Hij is prachtig, die nieuwe Spider. Afgeleid van de al even mooie Brera, die weer veel trekjes heeft van de 159. De neus is bijvoorbeeld vrijwel identiek op de drie genoemde auto’s. Hoewel het een geslaagde neus is, hadden de Brera en de Spider misschien toch een eigen front verdiend.
De Spider is volledig gebaseerd op het platform van de Brera, dat weer een ingekorte versie is van de 159. De lengte is iets geringer, breedte en wielbasis zijn identiek, maar vanaf de voorruit volgt de Spider een andere lijn dan de Brera. De ruit loopt verder door en is lager, zo laag zelfs dat je er je hoofd aan stoot als je niet oppast.
De achterkant is erg mooi geworden, met aërodynamische bulten achter de hoofdsteunen en fraaie welvingen boven de spatborden.

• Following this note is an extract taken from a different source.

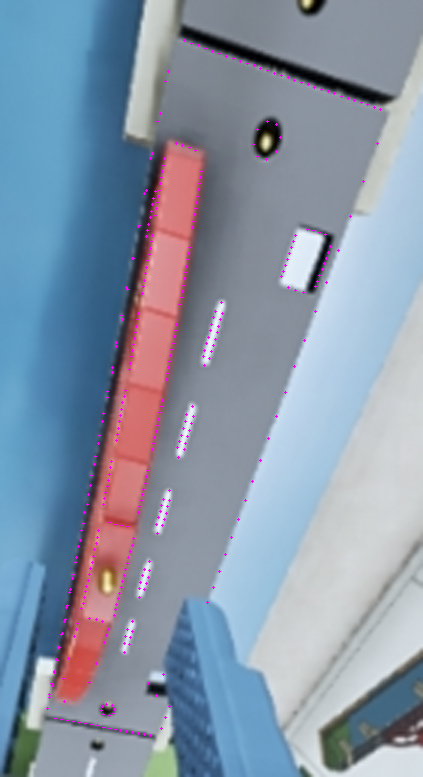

Vooral open is de Spider een plaatje, maar ook dicht zijn de proporties goed en dat was in het verleden wel eens anders. De kap is overigens elektrisch bedienbaar en heeft voor het openingsritueel zo’n 25 seconden nodig. Op de inhoud van de kofferruimte (235 liter) heeft de geopende kap geen invloed, maar als er ook een reservewiel aan boord is – standaard alleen een reparatiesetje – is er nog maar 200 liter over.

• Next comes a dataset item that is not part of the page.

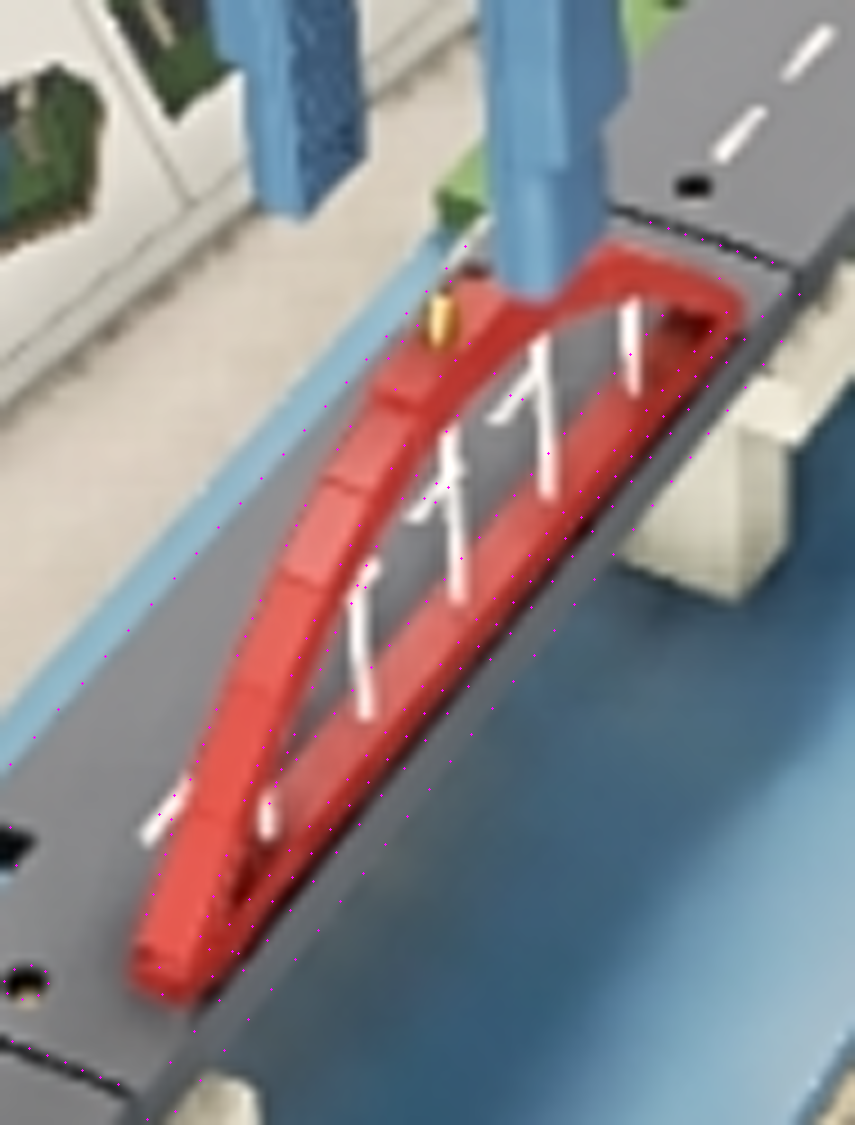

Het interieur van de Spider is nagenoeg identiek aan dat van de 159 en de Brera. Ook hier vinden we het geslaagd – al kun je twisten over die enorme plaat nepaluminium in de middenconsole waarin de zon soms hinderlijk weerkaatst. Maar je kunt je afvragen of de Spider toch niet een wat afwijkend interieur heeft gekregen.
Je zit prettig in de Spider, maar wel dicht bij de voorruit. Personen die de 1,90 meter lengte overschrijden zouden wel eens kunnen klagen over de stoel die te hoog staat, voor kleinere mensen kan hij ver genoeg naar beneden. Omdat de voorruit ver is doorgetrokken, waait de wind keurig over je heen en wervelt het alleen achter je een beetje. Maar dat is weer te verhelpen door een zogenaamd windschot – in dit geval een plastic ruitje – tussen de twee rolbeugels achter de stoelen te monteren. Dan blijft de wind helemaal buiten en kun je er ook op een snelweg een stevig tempo op nahouden.
Om van de Spider een stevige open auto te maken – het weghalen van het dak is funest voor de sterkte van een zelfdagende carrosserie – zijn allerlei versterkingen in de carrosserie aangebracht. Daardoor is het gewicht van de auto zo’n 75 kilo hoger dan de Brera. Maar dat was al geen lichtgewicht, dus de Spider brengt het rijklaar in de versie met 2,2 liter viercilinder motor tot 1.600 kilo. En de Spider 3.2 V6 met vierwielaandrijving laat de meter zelfs tot 1.760 kilo uitslaan.
Dan is het dus wel prettig dat die motoren een beetje vlot zijn. Op papier is dat ook beslist het geval, want de 2.2 JTS (directe injectie) levert 185 pk en de 3.2 V6 zelfs 260 pk. Toch valt de levendigheid in de praktijk een beetje tegen. De combinatie van het hoge gewicht van de Spider en het wat taaie gevoel van de benzinemotoren – dat hebben we bij direct ingespoten benzinemotoren al vaker ondervonden – maakt er niet direct een erg sportieve auto van. En het ooit zo karakteristieke motorgeluid is ook verdwenen, toen Alfa Romeo is overgeschakeld op benzinemotoren die hun oorsprong hebben bij General Motors. Misschien dat de veel trekkracht biedende 2.4 turbodiesel die later komt de eer nog een beetje kan redden.
Het rijden viel ons dus een beetje tegen, vooral omdat het fraaie uiterlijk van de Spider en de sportieve reputatie van Alfa Romeo zulke hoge verwachtingen wekken. Tot de pluspunten behoort de solide afwerking, maar helemaal torsievrij is de Spider toch niet. En de vering is aan de harde kant, zodat je bij het nemen van een hobbel soms een duidelijke siddering door de carrosserie voelt gaan.
Op het weggedrag valt niets aan te merken, afgezien van het feit dat Alfa mee doet aan de mode om de besturing iets teveel te bekrachtigen. Dat gaat ten koste van het gevoel en de nauwkeurigheid. En da’s wel jammer, want ook de Spider heeft die mooie wielophanging, waarmee scherp stuurwerk eigenlijk een groot genoegen zou moeten zijn.
In zijn huidige vorm is de Spider een auto geworden die er sportief uitziet, maar dat in de praktijk door zijn hoge gewicht en wat mat aanvoelende motoren niet kan waarmaken. De auto moet het vooral hebben van zijn uiterlijk. Maar om dat in huis te halen zal er diep in de buidel moeten worden getast. Volgens de importeur zal de Spider ruim 2.500 euro meer gaan kosten dan een Brera. Dat betekent dat de prijzen ergens rond de 45 euromille zullen beginnen.